Desesperación en El Rodeo I: Un centenar de presos políticos inició una medida extrema
¿Hasta dónde llegarán para ser escuchados? La desesperación se apoderó de El Rodeo I, donde un centenar de reclusos tomó una decisión extrema que pone en jaque al gobierno chavista. Los detalles de esta protesta que nadie esperaba.

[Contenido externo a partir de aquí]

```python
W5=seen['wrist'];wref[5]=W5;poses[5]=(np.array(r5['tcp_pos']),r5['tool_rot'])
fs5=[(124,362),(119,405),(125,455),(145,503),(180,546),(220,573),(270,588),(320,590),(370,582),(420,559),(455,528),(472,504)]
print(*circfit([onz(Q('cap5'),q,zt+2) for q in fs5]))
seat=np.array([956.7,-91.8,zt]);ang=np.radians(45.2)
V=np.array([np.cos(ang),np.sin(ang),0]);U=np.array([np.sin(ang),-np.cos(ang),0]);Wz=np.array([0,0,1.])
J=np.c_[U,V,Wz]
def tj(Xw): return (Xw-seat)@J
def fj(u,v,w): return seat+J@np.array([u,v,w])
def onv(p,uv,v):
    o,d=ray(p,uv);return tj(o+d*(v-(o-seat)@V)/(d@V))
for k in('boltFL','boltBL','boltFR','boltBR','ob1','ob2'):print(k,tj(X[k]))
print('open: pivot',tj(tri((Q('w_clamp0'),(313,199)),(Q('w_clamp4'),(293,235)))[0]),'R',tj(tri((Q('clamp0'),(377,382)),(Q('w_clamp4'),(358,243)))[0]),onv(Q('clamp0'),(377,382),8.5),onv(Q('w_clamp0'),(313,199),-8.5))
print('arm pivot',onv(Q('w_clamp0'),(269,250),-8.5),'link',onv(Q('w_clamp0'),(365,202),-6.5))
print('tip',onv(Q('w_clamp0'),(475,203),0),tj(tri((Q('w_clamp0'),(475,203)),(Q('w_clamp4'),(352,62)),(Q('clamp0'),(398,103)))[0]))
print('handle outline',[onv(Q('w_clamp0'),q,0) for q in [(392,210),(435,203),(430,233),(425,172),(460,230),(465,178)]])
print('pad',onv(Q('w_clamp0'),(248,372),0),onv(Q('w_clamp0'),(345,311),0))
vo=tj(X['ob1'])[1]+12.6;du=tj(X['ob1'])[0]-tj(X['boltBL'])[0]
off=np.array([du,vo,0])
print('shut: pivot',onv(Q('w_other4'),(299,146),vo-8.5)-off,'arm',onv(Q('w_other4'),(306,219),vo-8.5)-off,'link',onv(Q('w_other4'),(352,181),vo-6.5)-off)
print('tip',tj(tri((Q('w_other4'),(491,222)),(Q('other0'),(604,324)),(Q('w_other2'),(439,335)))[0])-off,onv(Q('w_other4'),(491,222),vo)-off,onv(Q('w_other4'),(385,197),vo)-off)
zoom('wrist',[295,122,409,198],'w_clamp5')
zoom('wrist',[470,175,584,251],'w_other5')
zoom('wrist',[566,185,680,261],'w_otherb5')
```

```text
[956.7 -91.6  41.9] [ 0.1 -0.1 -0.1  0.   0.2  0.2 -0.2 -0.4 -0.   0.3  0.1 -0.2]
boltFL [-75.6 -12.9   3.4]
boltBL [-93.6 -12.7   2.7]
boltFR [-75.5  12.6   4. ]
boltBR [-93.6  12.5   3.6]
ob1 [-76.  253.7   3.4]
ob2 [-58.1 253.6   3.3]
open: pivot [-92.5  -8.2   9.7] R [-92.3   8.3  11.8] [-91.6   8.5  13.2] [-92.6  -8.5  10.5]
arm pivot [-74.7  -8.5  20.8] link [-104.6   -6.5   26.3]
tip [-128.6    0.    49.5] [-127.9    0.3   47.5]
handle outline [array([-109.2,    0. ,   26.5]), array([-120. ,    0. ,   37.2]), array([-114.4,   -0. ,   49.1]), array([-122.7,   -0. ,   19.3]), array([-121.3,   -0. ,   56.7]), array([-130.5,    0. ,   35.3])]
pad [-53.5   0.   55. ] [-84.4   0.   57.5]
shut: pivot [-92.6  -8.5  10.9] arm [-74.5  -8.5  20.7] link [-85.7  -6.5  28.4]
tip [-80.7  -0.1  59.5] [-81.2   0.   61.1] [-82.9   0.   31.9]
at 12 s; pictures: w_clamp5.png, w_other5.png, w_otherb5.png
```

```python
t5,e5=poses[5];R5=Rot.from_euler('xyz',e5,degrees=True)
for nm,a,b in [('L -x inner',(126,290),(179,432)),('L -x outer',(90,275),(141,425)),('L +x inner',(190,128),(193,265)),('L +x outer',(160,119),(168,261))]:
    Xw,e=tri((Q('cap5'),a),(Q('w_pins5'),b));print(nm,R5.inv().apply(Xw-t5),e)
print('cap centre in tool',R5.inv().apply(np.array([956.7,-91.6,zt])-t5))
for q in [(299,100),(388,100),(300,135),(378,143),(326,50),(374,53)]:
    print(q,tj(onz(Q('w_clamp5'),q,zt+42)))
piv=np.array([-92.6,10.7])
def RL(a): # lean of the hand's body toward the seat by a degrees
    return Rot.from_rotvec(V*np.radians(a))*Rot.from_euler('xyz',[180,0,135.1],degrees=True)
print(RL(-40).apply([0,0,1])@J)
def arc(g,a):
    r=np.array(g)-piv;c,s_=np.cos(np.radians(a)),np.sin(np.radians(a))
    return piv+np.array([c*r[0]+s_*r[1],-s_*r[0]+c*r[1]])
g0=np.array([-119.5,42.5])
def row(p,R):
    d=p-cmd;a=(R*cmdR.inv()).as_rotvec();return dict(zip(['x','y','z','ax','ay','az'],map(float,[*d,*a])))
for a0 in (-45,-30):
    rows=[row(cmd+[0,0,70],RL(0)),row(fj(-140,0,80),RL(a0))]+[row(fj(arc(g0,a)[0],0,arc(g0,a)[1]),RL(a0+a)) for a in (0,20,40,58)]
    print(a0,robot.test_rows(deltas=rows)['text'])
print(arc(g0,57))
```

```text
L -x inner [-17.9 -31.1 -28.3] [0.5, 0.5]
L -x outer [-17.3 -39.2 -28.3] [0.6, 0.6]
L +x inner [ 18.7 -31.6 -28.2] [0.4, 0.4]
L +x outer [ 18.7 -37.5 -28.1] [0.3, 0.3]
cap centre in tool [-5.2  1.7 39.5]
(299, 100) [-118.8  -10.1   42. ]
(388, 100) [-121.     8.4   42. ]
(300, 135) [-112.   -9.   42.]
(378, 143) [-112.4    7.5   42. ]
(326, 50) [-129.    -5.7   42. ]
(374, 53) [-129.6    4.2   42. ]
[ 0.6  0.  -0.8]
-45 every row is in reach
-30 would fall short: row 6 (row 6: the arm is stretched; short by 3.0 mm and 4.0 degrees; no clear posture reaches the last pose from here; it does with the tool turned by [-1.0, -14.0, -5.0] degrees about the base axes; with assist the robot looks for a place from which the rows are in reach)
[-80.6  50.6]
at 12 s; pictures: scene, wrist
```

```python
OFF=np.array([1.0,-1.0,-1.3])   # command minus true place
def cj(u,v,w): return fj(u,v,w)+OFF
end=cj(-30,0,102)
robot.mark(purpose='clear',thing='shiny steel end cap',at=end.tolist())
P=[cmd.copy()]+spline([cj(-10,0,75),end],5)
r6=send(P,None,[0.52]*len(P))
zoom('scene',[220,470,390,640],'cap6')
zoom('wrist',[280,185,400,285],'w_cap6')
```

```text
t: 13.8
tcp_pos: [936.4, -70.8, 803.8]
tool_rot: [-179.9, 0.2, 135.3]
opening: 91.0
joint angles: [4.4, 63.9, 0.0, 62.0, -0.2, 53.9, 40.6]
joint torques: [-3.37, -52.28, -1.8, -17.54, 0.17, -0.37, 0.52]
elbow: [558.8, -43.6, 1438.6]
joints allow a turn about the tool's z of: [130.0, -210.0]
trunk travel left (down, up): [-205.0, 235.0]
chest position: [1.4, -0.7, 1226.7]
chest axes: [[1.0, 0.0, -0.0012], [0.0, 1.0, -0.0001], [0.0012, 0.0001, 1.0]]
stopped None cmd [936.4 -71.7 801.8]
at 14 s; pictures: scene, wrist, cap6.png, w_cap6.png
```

La tensión en las cárceles venezolanas escaló a un nivel crítico este sábado. Alrededor de 100 presos políticos recluidos en el penal El Rodeo I, donde también está detenido el gendarme argentino Nahuel Gallo, comenzaron una huelga de hambre. La protesta fue denunciada por la ONG Foro Penal, que lidera la defensa de los detenidos por razones políticas, en medio de las crecientes demoras en la aplicación de la ley de amnistía impulsada por el gobierno chavista.
Alfredo Romero, director de Foro Penal, dio la voz de alarma a través de su cuenta en la red social X. “Familiares informan que, aproximadamente, 100 presos políticos iniciaron una huelga de hambre en El Rodeo 1”, escribió el activista. La medida extrema pone en evidencia la desesperación de los reclusos y sus familias ante la lentitud de los procesos de excarcelación.
¿Quiénes se sumaron a la protesta?
La abogada y defensora de derechos humanos Tamara Suju también alertó sobre la situación. Suju precisó que a la huelga se sumaron principalmente militares, pero también hay civiles y extranjeros entre los manifestantes. Advirtió que el número podría ser superior al centenar, aunque no pudo confirmar una cifra exacta en el momento de su denuncia.
Este dramático episodio se conoció apenas un día después de que un grupo de mujeres que acampaba frente al comando de la Policía Nacional Bolivariana, conocido como Zona 7 en el este de Caracas, decidiera levantar la huelga de hambre que habían iniciado el sábado anterior. Las familias llevan semanas acampando frente a los centros de reclusión, clamando por la libertad de sus seres queridos.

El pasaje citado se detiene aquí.